Exemple. Eden Hazard nous a dit :  » Qu’est-ce que j’ai kiffé Thierry Henry quand il était à Arsenal !  » Dans la version finale, ça devient :  » Qu’est-ce que j’ai admiré Thierry Henry quand il était à Arsenal !  » Pas question pour l’agent que son protégé donne l’impression de s’exprimer comme un rappeur de banlieue. Autorité naturelle.

On revoit John Bico pour une nouvelle interview d’Eden Hazard quatre mois plus tard au centre d’entraînement du LOSC, à Luchin. C’est un entretien commun avec la RTBF qui a envoyé un journaliste, un cameraman et un preneur de son. Il y a un photographe. Et l’attachée de presse du club. Bico est là aussi, évidemment.

Ça fait beaucoup de monde dans une pièce exiguë et le temps de Hazard est compté parce qu’il doit être dans le vestiaire une demi-heure plus tard. Ça grouille dans tous les sens, tout le monde a son boulot à faire, et ça énerve John Bico. Il se fâche un peu sur le photographe et l’équipe télé qui ne bossent pas assez vite à son goût.

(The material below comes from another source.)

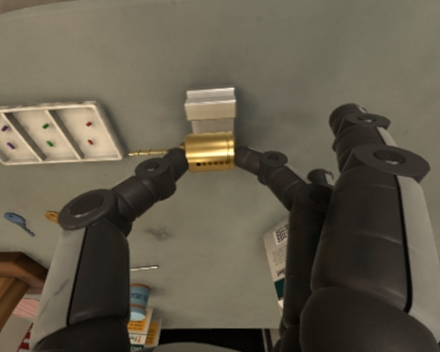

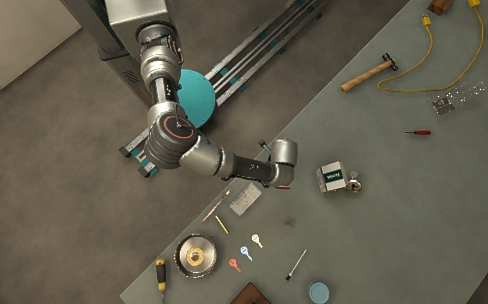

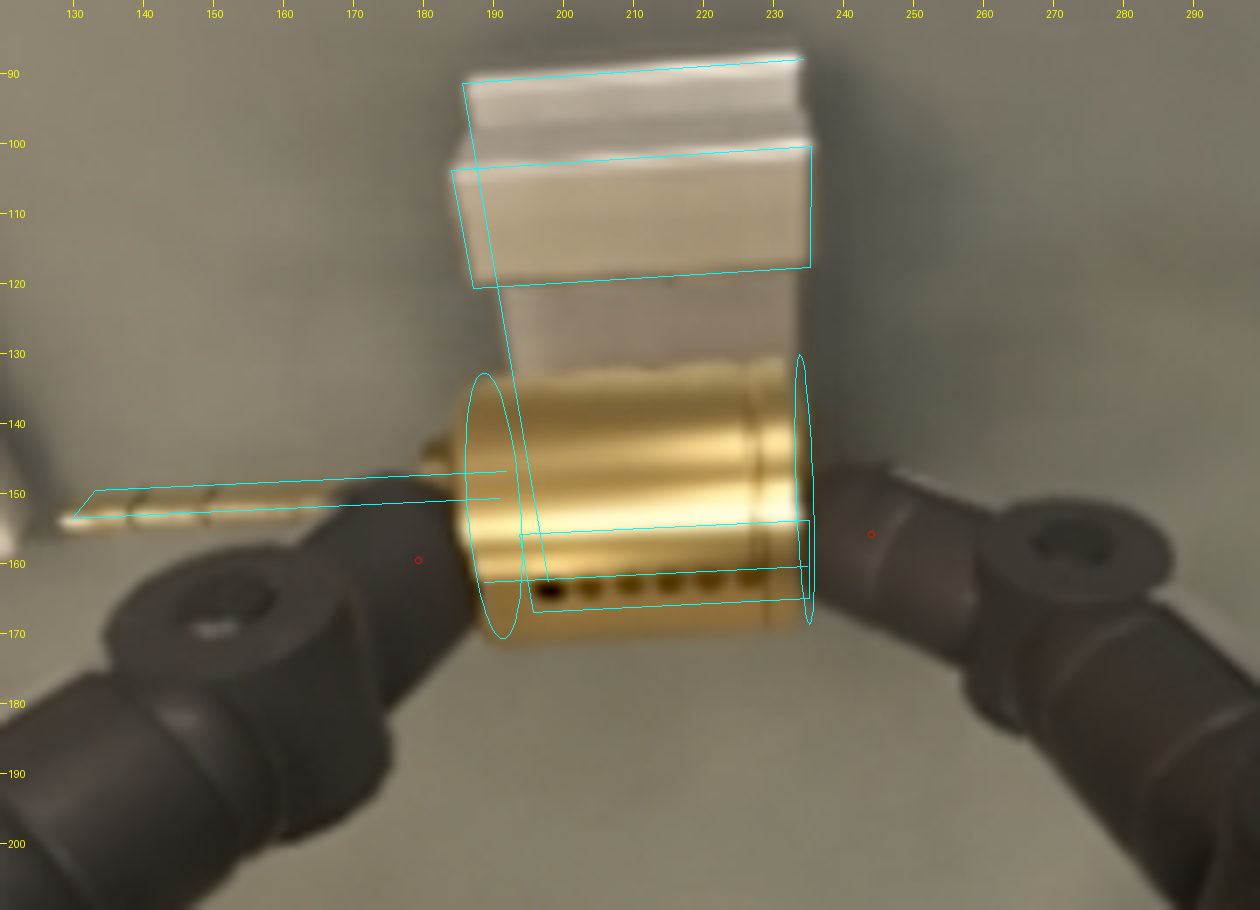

Finalement, Sport Foot Magazine n’a pas eu le temps d’interview promis. L’agent trouve une solution :  » Après l’entraînement, vous viendrez en voiture avec Eden et moi. Il me reconduit à la gare TGV parce que je remonte sur Paris, vous profiterez du trajet pour continuer votre interview.  » En BMW avec Eden et Mister Bico, donc. A la sortie de Luchin, des gendarmes d’humeur bougonne font un contrôle de routine.

Ils reconnaissent Hazard mais ça ne leur donne même pas le sourire :  » Coupez le moteur !  » John Bico, qui est au volant, leur explique que ça pose problème. La batterie de la caisse du joueur est fatiguée, il a fallu brancher les câbles au moment de quitter le centre d’entraînement. Les keufs acceptent que le moteur ne soit pas coupé… Autorité naturelle.

Nouvelle rencontre en mars de cette année. Le Camerounais est entre-temps devenu le patron / investisseur / entraîneur du White Star. Quand on arrive au stade pour faire son interview, il est en pleine gueulante contre ses joueurs, ils ont la queue entre les jambes, aucun d’eux n’ose riposter. Bico nous accueille :  » Attendez-moi dehors s’il vous plaît. J’en ai encore pour cinq minutes.  » Autorité naturelle.

PASSÉ RECOMPOSÉ

Dans un championnat de D2 sous-médiatisé à l’extrême et en panne de personnalités, John Bico a animé toute la saison. Son animosité envers l’Antwerp, son conflit larvé avec le RWDM, la commune et sa bourgmestre Françoise Schepmans qu’il compare à Cléopâtre pour son côté autoritaire, l’affaire Seraing / White Star, la remontée dingue du White au classement et les limites de ce club (finances, public, problèmes de stade, licence) ont contribué à mettre la série sous les spots. Et à faire dire au boss de la D2 :  » Le White Star est un drame pour le football.  »

Qui est vraiment John Bico ? Mis à part son passé d’homme de confiance des frères Hazard et son arrivée inattendue sur le banc d’un White Star qu’il avait repris à quelques jours d’une mise en liquidation, on n’en sait pas énormément sur lui. Voici des clés pour comprendre l’agitateur de l’année, ses confidences sur sa drôle de vie, ses révélations sur ses différents métiers, sur les virages inattendus qu’il a parfois pris.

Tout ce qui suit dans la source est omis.